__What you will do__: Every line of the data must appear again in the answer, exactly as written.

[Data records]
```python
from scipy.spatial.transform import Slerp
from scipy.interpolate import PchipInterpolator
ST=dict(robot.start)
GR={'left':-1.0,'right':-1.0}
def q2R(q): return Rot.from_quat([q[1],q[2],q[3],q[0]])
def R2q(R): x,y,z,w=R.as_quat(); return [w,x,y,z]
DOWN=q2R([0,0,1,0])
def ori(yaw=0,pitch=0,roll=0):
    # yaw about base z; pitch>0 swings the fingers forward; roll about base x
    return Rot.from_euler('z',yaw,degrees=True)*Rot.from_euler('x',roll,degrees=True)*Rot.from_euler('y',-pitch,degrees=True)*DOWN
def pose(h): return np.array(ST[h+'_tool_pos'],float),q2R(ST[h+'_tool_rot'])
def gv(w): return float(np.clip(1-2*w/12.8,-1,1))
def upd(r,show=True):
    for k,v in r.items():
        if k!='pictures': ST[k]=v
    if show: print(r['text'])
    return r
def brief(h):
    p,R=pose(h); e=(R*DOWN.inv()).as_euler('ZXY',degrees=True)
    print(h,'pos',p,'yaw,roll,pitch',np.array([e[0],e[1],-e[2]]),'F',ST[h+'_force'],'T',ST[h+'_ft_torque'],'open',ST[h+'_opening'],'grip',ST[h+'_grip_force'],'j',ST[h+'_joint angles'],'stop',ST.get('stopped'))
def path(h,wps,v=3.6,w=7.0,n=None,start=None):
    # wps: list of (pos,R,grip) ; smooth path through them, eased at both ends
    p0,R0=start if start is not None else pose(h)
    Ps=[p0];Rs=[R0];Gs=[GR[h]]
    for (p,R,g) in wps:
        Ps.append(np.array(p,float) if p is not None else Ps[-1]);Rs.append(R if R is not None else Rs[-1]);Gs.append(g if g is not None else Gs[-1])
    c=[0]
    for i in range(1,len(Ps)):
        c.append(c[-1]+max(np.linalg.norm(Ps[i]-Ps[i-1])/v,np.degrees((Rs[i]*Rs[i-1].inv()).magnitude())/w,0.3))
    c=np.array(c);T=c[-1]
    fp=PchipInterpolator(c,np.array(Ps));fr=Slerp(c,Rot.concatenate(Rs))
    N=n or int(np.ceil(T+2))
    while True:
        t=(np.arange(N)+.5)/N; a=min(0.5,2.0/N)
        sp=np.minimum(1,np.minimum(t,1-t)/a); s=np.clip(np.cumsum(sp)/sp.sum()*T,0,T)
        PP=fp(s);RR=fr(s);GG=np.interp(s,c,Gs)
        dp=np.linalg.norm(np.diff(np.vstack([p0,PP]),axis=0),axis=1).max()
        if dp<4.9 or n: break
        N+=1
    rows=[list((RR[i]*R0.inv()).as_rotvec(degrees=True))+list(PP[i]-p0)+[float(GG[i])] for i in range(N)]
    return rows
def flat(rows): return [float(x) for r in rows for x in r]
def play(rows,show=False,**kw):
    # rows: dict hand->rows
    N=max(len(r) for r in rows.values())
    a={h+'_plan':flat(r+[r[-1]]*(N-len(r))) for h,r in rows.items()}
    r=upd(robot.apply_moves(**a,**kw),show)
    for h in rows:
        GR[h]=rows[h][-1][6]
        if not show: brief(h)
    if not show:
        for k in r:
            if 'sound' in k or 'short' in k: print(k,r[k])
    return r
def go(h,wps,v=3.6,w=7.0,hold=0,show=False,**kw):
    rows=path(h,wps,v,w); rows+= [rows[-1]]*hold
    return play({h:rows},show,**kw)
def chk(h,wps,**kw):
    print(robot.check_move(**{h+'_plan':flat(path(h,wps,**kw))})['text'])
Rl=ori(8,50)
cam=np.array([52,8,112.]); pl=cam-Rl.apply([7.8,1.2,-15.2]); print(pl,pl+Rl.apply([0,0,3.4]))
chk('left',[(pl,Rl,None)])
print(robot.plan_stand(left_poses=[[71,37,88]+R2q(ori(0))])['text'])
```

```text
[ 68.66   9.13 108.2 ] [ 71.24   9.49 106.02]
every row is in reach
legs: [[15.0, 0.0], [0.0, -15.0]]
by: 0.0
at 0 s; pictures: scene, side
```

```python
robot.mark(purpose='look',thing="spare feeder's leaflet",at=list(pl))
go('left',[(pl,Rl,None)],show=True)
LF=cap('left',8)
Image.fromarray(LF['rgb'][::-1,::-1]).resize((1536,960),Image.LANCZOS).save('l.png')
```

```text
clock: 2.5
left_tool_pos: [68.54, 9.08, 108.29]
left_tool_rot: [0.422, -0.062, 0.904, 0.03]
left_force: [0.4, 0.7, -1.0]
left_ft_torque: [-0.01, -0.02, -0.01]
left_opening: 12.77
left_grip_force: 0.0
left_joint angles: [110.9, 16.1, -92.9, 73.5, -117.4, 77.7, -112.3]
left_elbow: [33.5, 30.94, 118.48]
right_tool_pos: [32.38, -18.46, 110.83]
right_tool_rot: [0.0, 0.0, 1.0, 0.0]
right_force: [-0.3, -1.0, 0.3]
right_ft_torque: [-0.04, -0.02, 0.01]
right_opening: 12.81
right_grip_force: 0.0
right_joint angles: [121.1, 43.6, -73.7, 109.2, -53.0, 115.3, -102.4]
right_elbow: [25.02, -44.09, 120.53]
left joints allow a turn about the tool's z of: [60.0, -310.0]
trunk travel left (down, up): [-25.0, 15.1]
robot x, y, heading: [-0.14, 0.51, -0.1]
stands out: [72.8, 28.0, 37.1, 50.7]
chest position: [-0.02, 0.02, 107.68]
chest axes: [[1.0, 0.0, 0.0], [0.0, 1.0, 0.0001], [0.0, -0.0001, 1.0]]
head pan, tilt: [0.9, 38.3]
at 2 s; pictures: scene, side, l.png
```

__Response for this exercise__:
```python
from scipy.spatial.transform import Slerp
from scipy.interpolate import PchipInterpolator
ST=dict(robot.start)
GR={'left':-1.0,'right':-1.0}
def q2R(q): return Rot.from_quat([q[1],q[2],q[3],q[0]])
def R2q(R): x,y,z,w=R.as_quat(); return [w,x,y,z]
DOWN=q2R([0,0,1,0])
def ori(yaw=0,pitch=0,roll=0):
    # yaw about base z; pitch>0 swings the fingers forward; roll about base x
    return Rot.from_euler('z',yaw,degrees=True)*Rot.from_euler('x',roll,degrees=True)*Rot.from_euler('y',-pitch,degrees=True)*DOWN
def pose(h): return np.array(ST[h+'_tool_pos'],float),q2R(ST[h+'_tool_rot'])
def gv(w): return float(np.clip(1-2*w/12.8,-1,1))
def upd(r,show=True):
    for k,v in r.items():
        if k!='pictures': ST[k]=v
    if show: print(r['text'])
    return r
def brief(h):
    p,R=pose(h); e=(R*DOWN.inv()).as_euler('ZXY',degrees=True)
    print(h,'pos',p,'yaw,roll,pitch',np.array([e[0],e[1],-e[2]]),'F',ST[h+'_force'],'T',ST[h+'_ft_torque'],'open',ST[h+'_opening'],'grip',ST[h+'_grip_force'],'j',ST[h+'_joint angles'],'stop',ST.get('stopped'))
def path(h,wps,v=3.6,w=7.0,n=None,start=None):
    # wps: list of (pos,R,grip) ; smooth path through them, eased at both ends
    p0,R0=start if start is not None else pose(h)
    Ps=[p0];Rs=[R0];Gs=[GR[h]]
    for (p,R,g) in wps:
        Ps.append(np.array(p,float) if p is not None else Ps[-1]);Rs.append(R if R is not None else Rs[-1]);Gs.append(g if g is not None else Gs[-1])
    c=[0]
    for i in range(1,len(Ps)):
        c.append(c[-1]+max(np.linalg.norm(Ps[i]-Ps[i-1])/v,np.degrees((Rs[i]*Rs[i-1].inv()).magnitude())/w,0.3))
    c=np.array(c);T=c[-1]
    fp=PchipInterpolator(c,np.array(Ps));fr=Slerp(c,Rot.concatenate(Rs))
    N=n or int(np.ceil(T+2))
    while True:
        t=(np.arange(N)+.5)/N; a=min(0.5,2.0/N)
        sp=np.minimum(1,np.minimum(t,1-t)/a); s=np.clip(np.cumsum(sp)/sp.sum()*T,0,T)
        PP=fp(s);RR=fr(s);GG=np.interp(s,c,Gs)
        dp=np.linalg.norm(np.diff(np.vstack([p0,PP]),axis=0),axis=1).max()
        if dp<4.9 or n: break
        N+=1
    rows=[list((RR[i]*R0.inv()).as_rotvec(degrees=True))+list(PP[i]-p0)+[float(GG[i])] for i in range(N)]
    return rows
def flat(rows): return [float(x) for r in rows for x in r]
def play(rows,show=False,**kw):
    # rows: dict hand->rows
    N=max(len(r) for r in rows.values())
    a={h+'_plan':flat(r+[r[-1]]*(N-len(r))) for h,r in rows.items()}
    r=upd(robot.apply_moves(**a,**kw),show)
    for h in rows:
        GR[h]=rows[h][-1][6]
        if not show: brief(h)
    if not show:
        for k in r:
            if 'sound' in k or 'short' in k: print(k,r[k])
    return r
def go(h,wps,v=3.6,w=7.0,hold=0,show=False,**kw):
    rows=path(h,wps,v,w); rows+= [rows[-1]]*hold
    return play({h:rows},show,**kw)
def chk(h,wps,**kw):
    print(robot.check_move(**{h+'_plan':flat(path(h,wps,**kw))})['text'])
Rl=ori(8,50)
cam=np.array([52,8,112.]); pl=cam-Rl.apply([7.8,1.2,-15.2]); print(pl,pl+Rl.apply([0,0,3.4]))
chk('left',[(pl,Rl,None)])
print(robot.plan_stand(left_poses=[[71,37,88]+R2q(ori(0))])['text'])
```

```text
[ 68.66   9.13 108.2 ] [ 71.24   9.49 106.02]
every row is in reach
legs: [[15.0, 0.0], [0.0, -15.0]]
by: 0.0
at 0 s; pictures: scene, side
```

```python
robot.mark(purpose='look',thing="spare feeder's leaflet",at=list(pl))
go('left',[(pl,Rl,None)],show=True)
LF=cap('left',8)
Image.fromarray(LF['rgb'][::-1,::-1]).resize((1536,960),Image.LANCZOS).save('l.png')
```

```text
clock: 2.5
left_tool_pos: [68.54, 9.08, 108.29]
left_tool_rot: [0.422, -0.062, 0.904, 0.03]
left_force: [0.4, 0.7, -1.0]
left_ft_torque: [-0.01, -0.02, -0.01]
left_opening: 12.77
left_grip_force: 0.0
left_joint angles: [110.9, 16.1, -92.9, 73.5, -117.4, 77.7, -112.3]
left_elbow: [33.5, 30.94, 118.48]
right_tool_pos: [32.38, -18.46, 110.83]
right_tool_rot: [0.0, 0.0, 1.0, 0.0]
right_force: [-0.3, -1.0, 0.3]
right_ft_torque: [-0.04, -0.02, 0.01]
right_opening: 12.81
right_grip_force: 0.0
right_joint angles: [121.1, 43.6, -73.7, 109.2, -53.0, 115.3, -102.4]
right_elbow: [25.02, -44.09, 120.53]
left joints allow a turn about the tool's z of: [60.0, -310.0]
trunk travel left (down, up): [-25.0, 15.1]
robot x, y, heading: [-0.14, 0.51, -0.1]
stands out: [72.8, 28.0, 37.1, 50.7]
chest position: [-0.02, 0.02, 107.68]
chest axes: [[1.0, 0.0, 0.0], [0.0, 1.0, 0.0001], [0.0, -0.0001, 1.0]]
head pan, tilt: [0.9, 38.3]
at 2 s; pictures: scene, side, l.png
```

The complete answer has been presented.